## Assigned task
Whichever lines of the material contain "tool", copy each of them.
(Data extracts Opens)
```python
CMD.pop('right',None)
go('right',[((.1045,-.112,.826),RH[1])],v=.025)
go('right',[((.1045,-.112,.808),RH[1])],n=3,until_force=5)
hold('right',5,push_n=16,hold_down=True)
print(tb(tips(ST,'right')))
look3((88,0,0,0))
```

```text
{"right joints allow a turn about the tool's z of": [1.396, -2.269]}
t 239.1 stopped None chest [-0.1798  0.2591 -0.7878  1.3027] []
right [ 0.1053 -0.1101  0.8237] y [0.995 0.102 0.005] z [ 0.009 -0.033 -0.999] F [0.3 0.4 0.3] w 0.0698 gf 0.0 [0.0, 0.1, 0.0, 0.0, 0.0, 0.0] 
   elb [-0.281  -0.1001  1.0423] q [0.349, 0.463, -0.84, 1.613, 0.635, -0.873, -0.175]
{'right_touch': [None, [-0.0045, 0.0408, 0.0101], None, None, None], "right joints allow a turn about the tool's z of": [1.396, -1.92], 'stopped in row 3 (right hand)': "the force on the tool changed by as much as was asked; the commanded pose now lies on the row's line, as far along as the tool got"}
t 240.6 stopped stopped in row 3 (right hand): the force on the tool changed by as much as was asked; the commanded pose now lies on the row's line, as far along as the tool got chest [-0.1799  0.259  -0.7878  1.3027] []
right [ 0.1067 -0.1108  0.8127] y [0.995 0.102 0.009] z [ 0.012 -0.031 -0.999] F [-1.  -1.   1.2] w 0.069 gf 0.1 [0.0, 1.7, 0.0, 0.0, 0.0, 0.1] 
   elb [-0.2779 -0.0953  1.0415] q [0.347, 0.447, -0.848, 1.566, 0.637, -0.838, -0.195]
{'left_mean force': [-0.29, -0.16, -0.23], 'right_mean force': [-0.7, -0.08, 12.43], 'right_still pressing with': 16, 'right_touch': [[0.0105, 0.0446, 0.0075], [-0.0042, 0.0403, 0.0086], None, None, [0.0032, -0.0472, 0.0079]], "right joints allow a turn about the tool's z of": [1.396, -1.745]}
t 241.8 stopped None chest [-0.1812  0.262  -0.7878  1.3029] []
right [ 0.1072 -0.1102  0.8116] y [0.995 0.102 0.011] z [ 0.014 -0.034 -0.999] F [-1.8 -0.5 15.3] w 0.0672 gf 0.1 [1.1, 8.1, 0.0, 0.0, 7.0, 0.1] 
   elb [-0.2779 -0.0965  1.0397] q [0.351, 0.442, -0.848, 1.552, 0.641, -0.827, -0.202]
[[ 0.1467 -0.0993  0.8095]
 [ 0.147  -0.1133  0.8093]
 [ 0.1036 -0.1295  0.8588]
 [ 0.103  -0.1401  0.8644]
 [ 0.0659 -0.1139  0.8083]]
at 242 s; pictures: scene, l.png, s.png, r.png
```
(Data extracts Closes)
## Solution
{"right joints allow a turn about the tool's z of": [1.396, -2.269]}
{'right_touch': [None, [-0.0045, 0.0408, 0.0101], None, None, None], "right joints allow a turn about the tool's z of": [1.396, -1.92], 'stopped in row 3 (right hand)': "the force on the tool changed by as much as was asked; the commanded pose now lies on the row's line, as far along as the tool got"}
t 240.6 stopped stopped in row 3 (right hand): the force on the tool changed by as much as was asked; the commanded pose now lies on the row's line, as far along as the tool got chest [-0.1799  0.259  -0.7878  1.3027] []
{'left_mean force': [-0.29, -0.16, -0.23], 'right_mean force': [-0.7, -0.08, 12.43], 'right_still pressing with': 16, 'right_touch': [[0.0105, 0.0446, 0.0075], [-0.0042, 0.0403, 0.0086], None, None, [0.0032, -0.0472, 0.0079]], "right joints allow a turn about the tool's z of": [1.396, -1.745]}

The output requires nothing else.